Three Approaches to AI Photo Generation - 这是ChatGPT 5写的

来源: 2025-08-29 14:02:34 [博客] [旧帖] [给我悄悄话] 本文已被阅读:

 

Three Approaches to AI Photo Generation

 

 

As AI image tools become more powerful, creators face a common challenge: how to generate realistic photos while maintaining character consistency across multiple scenes. Broadly speaking, three approaches have emerged.

 

1. Plain Text-to-Image Prompting

The simplest method is to describe in words how the characters and background should look. A few lines of text can summon entire worlds: hair color, clothing, setting, mood. This works well for one-off illustrations or when variety is more important than continuity. The weakness, however, is consistency. Characters rarely look exactly the same from one image to the next, unless they are stylized into a cartoon-like form. For projects that demand realism, this approach can be frustrating.

 

2. Reference-Based Editing

A stronger method begins with an actual photo—real or AI-generated—and then instructs the AI to alter facial features, body shape, or other details until the desired look is achieved. This altered image becomes the anchor. From there, the AI can place the same face and body into new scenarios, giving a much more stable sense of character continuity. This method is especially useful for storytelling projects, though it requires more setup and careful anchoring to avoid drift.

 

3. Custom Character Training

For professional use or large-scale projects, creators often go further by training the AI on a curated set of reference images.
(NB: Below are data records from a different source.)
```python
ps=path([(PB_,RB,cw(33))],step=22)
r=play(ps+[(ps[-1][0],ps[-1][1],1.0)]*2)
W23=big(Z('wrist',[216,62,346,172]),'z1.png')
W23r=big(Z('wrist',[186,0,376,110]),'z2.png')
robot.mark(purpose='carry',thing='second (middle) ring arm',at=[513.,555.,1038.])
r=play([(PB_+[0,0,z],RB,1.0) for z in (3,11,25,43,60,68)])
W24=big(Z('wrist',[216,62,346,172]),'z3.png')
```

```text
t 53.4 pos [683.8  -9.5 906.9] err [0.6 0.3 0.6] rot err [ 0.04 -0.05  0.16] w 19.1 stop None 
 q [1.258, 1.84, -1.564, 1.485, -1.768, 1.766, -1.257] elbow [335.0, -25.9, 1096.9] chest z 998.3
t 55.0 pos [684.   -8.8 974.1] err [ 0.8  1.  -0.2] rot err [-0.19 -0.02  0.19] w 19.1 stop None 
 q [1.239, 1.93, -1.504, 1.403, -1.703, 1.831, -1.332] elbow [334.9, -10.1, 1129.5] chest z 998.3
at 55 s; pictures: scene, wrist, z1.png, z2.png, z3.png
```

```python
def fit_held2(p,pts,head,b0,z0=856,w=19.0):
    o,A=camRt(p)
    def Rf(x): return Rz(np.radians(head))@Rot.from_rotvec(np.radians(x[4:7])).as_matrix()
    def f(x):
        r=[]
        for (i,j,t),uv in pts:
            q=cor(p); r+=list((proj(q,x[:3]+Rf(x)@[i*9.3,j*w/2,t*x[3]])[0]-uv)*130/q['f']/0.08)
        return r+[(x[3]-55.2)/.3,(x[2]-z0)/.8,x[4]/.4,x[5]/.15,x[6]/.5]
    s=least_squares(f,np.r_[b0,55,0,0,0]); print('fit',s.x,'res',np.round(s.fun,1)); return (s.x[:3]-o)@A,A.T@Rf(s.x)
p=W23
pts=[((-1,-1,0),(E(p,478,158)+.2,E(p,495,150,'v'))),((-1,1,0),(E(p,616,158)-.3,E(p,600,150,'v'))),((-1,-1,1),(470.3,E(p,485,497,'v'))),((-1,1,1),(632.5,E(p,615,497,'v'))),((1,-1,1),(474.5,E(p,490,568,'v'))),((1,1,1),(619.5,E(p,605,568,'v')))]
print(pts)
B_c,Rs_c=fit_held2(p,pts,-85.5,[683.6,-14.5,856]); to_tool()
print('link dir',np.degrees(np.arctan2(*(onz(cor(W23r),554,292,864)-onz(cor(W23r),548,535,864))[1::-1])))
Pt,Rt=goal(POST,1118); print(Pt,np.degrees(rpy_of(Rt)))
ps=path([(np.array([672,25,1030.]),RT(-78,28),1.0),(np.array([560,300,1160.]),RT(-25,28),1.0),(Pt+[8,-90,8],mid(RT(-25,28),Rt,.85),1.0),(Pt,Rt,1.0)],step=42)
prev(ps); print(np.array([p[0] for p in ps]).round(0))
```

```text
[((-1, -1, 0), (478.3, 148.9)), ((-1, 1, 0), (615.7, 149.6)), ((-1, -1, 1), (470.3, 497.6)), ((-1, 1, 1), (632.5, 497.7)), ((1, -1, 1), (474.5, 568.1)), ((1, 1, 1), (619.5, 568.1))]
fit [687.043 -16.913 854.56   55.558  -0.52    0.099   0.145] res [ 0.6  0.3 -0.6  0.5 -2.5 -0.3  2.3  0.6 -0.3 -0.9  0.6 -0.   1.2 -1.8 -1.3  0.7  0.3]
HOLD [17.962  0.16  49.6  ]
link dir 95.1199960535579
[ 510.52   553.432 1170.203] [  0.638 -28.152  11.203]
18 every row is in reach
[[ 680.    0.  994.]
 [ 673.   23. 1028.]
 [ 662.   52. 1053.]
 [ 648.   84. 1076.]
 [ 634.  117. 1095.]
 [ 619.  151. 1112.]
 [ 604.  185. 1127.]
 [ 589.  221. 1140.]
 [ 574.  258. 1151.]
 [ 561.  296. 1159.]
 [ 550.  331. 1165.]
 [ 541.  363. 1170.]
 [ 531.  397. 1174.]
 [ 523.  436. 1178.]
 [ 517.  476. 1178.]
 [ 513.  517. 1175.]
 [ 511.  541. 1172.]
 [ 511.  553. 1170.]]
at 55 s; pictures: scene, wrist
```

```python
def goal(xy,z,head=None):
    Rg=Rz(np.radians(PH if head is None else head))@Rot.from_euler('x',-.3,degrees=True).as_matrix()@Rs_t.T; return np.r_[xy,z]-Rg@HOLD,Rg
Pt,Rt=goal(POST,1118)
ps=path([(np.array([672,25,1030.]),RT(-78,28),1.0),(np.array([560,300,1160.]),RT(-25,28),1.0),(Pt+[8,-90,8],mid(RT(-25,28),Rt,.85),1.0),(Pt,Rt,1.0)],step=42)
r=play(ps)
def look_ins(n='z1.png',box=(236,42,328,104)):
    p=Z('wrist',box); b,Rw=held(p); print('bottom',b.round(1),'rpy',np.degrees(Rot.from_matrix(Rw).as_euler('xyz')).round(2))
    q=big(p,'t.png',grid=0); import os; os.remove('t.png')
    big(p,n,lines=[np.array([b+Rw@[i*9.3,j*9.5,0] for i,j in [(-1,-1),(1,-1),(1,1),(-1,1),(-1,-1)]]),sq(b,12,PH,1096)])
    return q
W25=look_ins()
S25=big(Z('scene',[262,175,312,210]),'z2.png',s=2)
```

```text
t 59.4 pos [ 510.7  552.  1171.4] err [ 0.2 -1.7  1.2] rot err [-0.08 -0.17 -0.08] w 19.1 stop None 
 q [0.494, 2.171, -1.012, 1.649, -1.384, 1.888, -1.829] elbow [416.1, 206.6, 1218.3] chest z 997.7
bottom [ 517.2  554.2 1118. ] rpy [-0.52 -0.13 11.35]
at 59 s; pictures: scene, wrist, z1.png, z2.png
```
This produces a custom “character token” that can be invoked in any prompt, reliably reproducing the same individual across countless settings. It combines the flexibility of text prompts with the stability of an anchor image, though it requires technical setup and more data than casual users typically provide.

 

Taken together, these approaches form a spectrum: from quick creativity with text, to careful editing for realism, to custom models for long-term consistency. Which method works best depends on the goal—but all three show how AI image generation is evolving from novelty into a serious creative tool.